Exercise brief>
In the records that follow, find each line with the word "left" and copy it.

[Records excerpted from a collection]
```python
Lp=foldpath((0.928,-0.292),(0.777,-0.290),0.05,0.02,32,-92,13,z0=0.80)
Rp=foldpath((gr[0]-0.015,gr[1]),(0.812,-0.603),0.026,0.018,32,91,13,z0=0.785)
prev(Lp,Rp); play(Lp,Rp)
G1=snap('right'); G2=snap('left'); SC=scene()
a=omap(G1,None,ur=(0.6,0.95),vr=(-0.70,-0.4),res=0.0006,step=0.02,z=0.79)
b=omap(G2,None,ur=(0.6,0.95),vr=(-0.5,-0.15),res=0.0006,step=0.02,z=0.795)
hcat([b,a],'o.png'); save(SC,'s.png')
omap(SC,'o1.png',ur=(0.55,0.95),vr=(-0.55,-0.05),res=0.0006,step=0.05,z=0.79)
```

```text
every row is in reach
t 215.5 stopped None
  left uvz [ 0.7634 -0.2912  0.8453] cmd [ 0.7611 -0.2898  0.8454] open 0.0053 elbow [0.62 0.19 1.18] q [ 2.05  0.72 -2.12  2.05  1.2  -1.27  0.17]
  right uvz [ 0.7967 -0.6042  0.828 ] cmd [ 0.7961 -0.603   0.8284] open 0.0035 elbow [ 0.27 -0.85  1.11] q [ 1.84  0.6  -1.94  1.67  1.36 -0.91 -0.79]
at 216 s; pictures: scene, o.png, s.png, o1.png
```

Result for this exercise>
G1=snap('right'); G2=snap('left'); SC=scene()
  left uvz [ 0.7634 -0.2912  0.8453] cmd [ 0.7611 -0.2898  0.8454] open 0.0053 elbow [0.62 0.19 1.18] q [ 2.05  0.72 -2.12  2.05  1.2  -1.27  0.17]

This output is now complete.